Далее деревянные шахматы. Магнитные я оставлю себе, а деревянные заберешь ты. Теперь вот эта коробка из-под сигар. Здесь автографы бейсболистов — почти всех «Кабз» последних двадцати лет, кое-каких звезд и многочисленных светил поменее из всей Лиги. Мэтт Бэттс, Мемо Луна, Рип Репульски, Патси Кабальеро, Дик Дротт. Неразборчивость подписей этих игроков уже сама по себе делает их бессмертными. Переходим к разным безделушкам, трогательным пустячкам и всякой всячине… Сувенирные пепельницы из Нью-Йорка и Аламо, записи Гайдна и Моцарта — я их сделал, еще когда работал в Кливлендском оркестре, семейный фотоальбом, почетный значок, которым меня наградили за победу в национальном музыкальном конкурсе. Это было давным-давно, в 1924 году, можешь себе представить? И наконец, я хочу, чтобы ты взял мой твидовый костюм (я купил его в центре Чикаго). Там, куда я отправляюсь, он не понадобится, а костюм хороший, из шотландской шерсти.
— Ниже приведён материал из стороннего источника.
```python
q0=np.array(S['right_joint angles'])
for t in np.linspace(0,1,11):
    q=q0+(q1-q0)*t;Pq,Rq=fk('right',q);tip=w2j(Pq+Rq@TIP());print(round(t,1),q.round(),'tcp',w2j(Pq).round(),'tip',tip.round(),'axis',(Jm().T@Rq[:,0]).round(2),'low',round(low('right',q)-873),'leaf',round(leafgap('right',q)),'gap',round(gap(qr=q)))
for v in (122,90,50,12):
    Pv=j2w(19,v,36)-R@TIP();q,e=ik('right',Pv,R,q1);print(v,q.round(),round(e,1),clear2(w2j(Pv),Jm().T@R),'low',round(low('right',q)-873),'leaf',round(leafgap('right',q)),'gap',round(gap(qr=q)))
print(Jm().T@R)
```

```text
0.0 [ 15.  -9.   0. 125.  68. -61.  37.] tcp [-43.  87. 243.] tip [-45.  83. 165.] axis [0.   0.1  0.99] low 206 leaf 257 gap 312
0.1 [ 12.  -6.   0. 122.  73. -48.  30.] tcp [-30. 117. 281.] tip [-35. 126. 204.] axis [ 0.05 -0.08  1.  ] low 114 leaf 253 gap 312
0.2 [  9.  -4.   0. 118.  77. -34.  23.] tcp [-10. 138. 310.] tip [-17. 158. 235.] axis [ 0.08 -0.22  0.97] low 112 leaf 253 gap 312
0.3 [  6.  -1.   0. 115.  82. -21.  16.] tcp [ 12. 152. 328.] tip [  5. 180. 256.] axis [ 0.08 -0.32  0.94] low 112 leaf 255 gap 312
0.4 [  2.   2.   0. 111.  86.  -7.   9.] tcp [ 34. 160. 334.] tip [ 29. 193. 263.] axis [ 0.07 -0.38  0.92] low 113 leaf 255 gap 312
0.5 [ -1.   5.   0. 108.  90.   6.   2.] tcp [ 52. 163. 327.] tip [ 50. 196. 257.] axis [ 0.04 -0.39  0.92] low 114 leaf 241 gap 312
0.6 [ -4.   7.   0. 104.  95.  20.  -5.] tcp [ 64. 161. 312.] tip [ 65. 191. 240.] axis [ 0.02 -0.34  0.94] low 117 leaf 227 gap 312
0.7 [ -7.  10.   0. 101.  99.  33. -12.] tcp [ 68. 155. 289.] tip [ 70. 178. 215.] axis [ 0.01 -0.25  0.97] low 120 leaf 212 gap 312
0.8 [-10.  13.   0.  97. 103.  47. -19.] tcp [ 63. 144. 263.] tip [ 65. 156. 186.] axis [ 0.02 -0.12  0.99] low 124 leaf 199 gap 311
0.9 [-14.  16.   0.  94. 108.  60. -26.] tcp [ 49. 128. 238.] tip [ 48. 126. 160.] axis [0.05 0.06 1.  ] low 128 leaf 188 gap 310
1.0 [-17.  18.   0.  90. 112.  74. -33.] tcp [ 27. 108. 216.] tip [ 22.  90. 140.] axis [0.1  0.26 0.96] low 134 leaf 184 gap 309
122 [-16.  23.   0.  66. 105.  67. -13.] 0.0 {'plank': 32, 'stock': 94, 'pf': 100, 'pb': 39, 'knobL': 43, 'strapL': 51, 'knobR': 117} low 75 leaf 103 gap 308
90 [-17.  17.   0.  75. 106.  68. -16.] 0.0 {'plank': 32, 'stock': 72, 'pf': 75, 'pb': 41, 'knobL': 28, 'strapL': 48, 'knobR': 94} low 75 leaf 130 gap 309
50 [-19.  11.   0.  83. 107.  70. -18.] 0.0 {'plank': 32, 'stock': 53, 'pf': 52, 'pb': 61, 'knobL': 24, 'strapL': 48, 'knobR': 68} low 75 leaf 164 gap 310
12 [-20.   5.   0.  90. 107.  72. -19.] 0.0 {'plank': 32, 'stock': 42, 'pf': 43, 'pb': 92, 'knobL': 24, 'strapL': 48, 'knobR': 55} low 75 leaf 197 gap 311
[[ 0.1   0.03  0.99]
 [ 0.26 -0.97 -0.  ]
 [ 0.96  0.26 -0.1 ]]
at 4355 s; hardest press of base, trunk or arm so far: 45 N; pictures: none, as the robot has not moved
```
Он и надеван-то всего два раза, а отдай я его Армии спасения, он будет болтаться на каком-нибудь немытом завсегдатае притонов. Куда лучше, если его возьмешь ты. Он придаст тебе некую солидность, а выглядеть люкс — какой же в этом криминал? Завтра мы первым делом пойдем к портному и подгоним костюмчик по тебе.
— Ну вот и все, пожалуй, — вздохнул дядя. — Книги, шахматы, автографы, всякая всячина, костюм. Теперь, передав тебе бразды правления королевством, я спокоен. И нечего на меня так смотреть. Я знаю, что делаю, и рад, что с этим покончено. Ты славный парень, Филеас, и ты всегда будешь со мной, куда бы меня ни занесло. На некоторое время пути наши расходятся, но рано или поздно они снова сольются, поверь. Все, видишь ли, выясняется к развязке, и все между собой связано. Девять кругов ада. Девять планет. Девять подач в бейсболе. Девять муз. Только подумай об этом. Совпадения бесконечны. Однако хватит трепаться на сегодня. Скоро уже утро, и надо поспать. Дай-ка мне руку. Да-да, славная крепкая рука. Теперь потряси. Вот так, прощальное рукопожатие. Рукопожатие, связавшее нас на веки вечные!